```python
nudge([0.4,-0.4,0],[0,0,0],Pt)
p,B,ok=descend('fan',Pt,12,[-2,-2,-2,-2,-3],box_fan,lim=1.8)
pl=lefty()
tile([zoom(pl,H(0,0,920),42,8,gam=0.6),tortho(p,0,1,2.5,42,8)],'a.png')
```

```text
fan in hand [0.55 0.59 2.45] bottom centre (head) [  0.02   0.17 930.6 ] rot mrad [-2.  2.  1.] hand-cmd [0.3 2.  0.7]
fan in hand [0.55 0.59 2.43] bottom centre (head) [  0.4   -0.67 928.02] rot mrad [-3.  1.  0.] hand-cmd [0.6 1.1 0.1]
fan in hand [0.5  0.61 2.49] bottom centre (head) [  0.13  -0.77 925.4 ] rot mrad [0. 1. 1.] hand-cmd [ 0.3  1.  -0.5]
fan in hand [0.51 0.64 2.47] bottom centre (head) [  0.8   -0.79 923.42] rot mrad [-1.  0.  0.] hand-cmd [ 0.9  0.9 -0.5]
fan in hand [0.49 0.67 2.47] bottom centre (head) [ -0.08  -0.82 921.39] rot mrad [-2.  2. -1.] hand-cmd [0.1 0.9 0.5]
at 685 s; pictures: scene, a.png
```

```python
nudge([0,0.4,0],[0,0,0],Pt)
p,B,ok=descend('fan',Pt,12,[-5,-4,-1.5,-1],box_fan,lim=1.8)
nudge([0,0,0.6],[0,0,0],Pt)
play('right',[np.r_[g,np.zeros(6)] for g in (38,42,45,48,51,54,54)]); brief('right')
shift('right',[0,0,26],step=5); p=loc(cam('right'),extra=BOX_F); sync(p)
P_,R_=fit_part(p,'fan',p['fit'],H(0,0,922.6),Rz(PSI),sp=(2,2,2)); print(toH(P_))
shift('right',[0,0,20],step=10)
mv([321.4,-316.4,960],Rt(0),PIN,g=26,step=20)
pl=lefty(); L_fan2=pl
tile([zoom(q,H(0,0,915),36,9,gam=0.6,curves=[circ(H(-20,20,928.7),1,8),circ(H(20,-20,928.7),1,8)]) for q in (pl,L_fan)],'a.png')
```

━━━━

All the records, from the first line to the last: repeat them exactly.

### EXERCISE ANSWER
```python
nudge([0.4,-0.4,0],[0,0,0],Pt)
p,B,ok=descend('fan',Pt,12,[-2,-2,-2,-2,-3],box_fan,lim=1.8)
pl=lefty()
tile([zoom(pl,H(0,0,920),42,8,gam=0.6),tortho(p,0,1,2.5,42,8)],'a.png')
```

```text
fan in hand [0.55 0.59 2.45] bottom centre (head) [  0.02   0.17 930.6 ] rot mrad [-2.  2.  1.] hand-cmd [0.3 2.  0.7]
fan in hand [0.55 0.59 2.43] bottom centre (head) [  0.4   -0.67 928.02] rot mrad [-3.  1.  0.] hand-cmd [0.6 1.1 0.1]
fan in hand [0.5  0.61 2.49] bottom centre (head) [  0.13  -0.77 925.4 ] rot mrad [0. 1. 1.] hand-cmd [ 0.3  1.  -0.5]
fan in hand [0.51 0.64 2.47] bottom centre (head) [  0.8   -0.79 923.42] rot mrad [-1.  0.  0.] hand-cmd [ 0.9  0.9 -0.5]
fan in hand [0.49 0.67 2.47] bottom centre (head) [ -0.08  -0.82 921.39] rot mrad [-2.  2. -1.] hand-cmd [0.1 0.9 0.5]
at 685 s; pictures: scene, a.png
```

```python
nudge([0,0.4,0],[0,0,0],Pt)
p,B,ok=descend('fan',Pt,12,[-5,-4,-1.5,-1],box_fan,lim=1.8)
nudge([0,0,0.6],[0,0,0],Pt)
play('right',[np.r_[g,np.zeros(6)] for g in (38,42,45,48,51,54,54)]); brief('right')
shift('right',[0,0,26],step=5); p=loc(cam('right'),extra=BOX_F); sync(p)
P_,R_=fit_part(p,'fan',p['fit'],H(0,0,922.6),Rz(PSI),sp=(2,2,2)); print(toH(P_))
shift('right',[0,0,20],step=10)
mv([321.4,-316.4,960],Rt(0),PIN,g=26,step=20)
pl=lefty(); L_fan2=pl
tile([zoom(q,H(0,0,915),36,9,gam=0.6,curves=[circ(H(-20,20,928.7),1,8),circ(H(20,-20,928.7),1,8)]) for q in (pl,L_fan)],'a.png')
```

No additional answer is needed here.